A inveja não é o melhor dos sentimentos, mas como não invejar os heróis? O problema reside em escolher o herói certo pra invejar. No final dos anos oitenta, quando a internet ainda não tinha tornado possível acompanhar e interagir em tempo real com tudo que acontece nos lugares mais distantes, só existiam duas classes de pessoas capazes de conhecer o mundo: os milionários e intercambiários do Rotary. Como ter dinheiro não é escolha, os rotarianos eram os heróis certos para invejar.
Hospedar estrangeiros era meio caminho para se tornar celebridade. As casas rotarianas tinham iluminação e cheiro peculiares como os templos. Ser amigos de rotariano garantia passe livre para frequentá-las e saber se gringos tomavam banho todo dia, se comiam ovos com bacon pela manhã e se todos passariam a falar inglês automaticamente. Mas, existem heróis até entre os heróis. Eram os afortunados que recebiam as gringas. Aqueles que abrigavam na própria casa uma princesa de olhos verdes e pele de leite. Qualquer candango se transformava em Superman. A questão aqui era saber se elas eram tão liberadas quanto se dizia.
Vamos repetir: “A inveja não é o melhor dos sentimentos”, mas como fugir dessa tentação? Talvez por isso ela seja considerada pecado. Se lembrarmos Santo Agostinho, para quem pecado é o “mau uso da liberdade para produzir em si seu próprio conceito de bem, se afastando de Deus” podemos dar adeus ao paraíso e comprar nossa passagem para o inferno. Um texto antigo já lembrou ser mais complicado fazer diagnóstico de doenças psíquicas entre religiosos, exatamente porque ao se admitir a presença de inveja, exacerbam-se os mecanismos de projeção e transferência psicótica (Am J Psychoanal.1988 Spring;48(1):43-55. doi: 10.1007/BF01252921).

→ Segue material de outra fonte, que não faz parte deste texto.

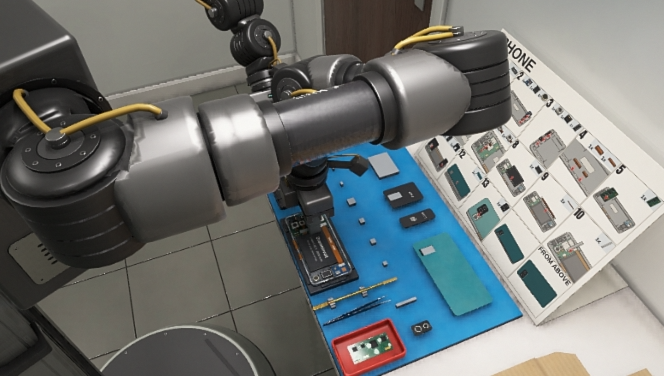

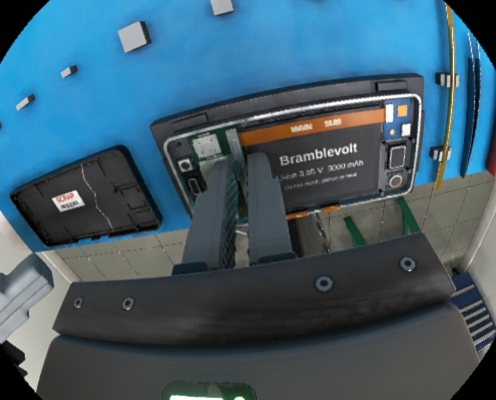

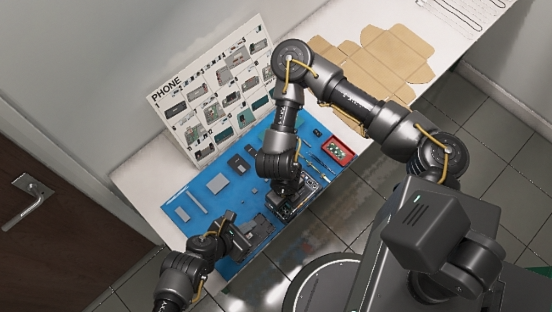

Só que ninguém deve ter tido inveja daquele garoto de Osasco, que foi enganado por uma falsa promessa de intercâmbio na França. O coitado nem pisou nas terras de Brigitte Bardot. Só perambulou pelos aeroportos do Chile, Peru e Colômbia, em intermináveis conexões, sem banho e sem comida, até ser salvo pela vaquinha feita por amigos para poder voltar pra casa. Esse candidato foi exposto à criptonita antes de vestir capa, sem galgar degraus de heroísmo.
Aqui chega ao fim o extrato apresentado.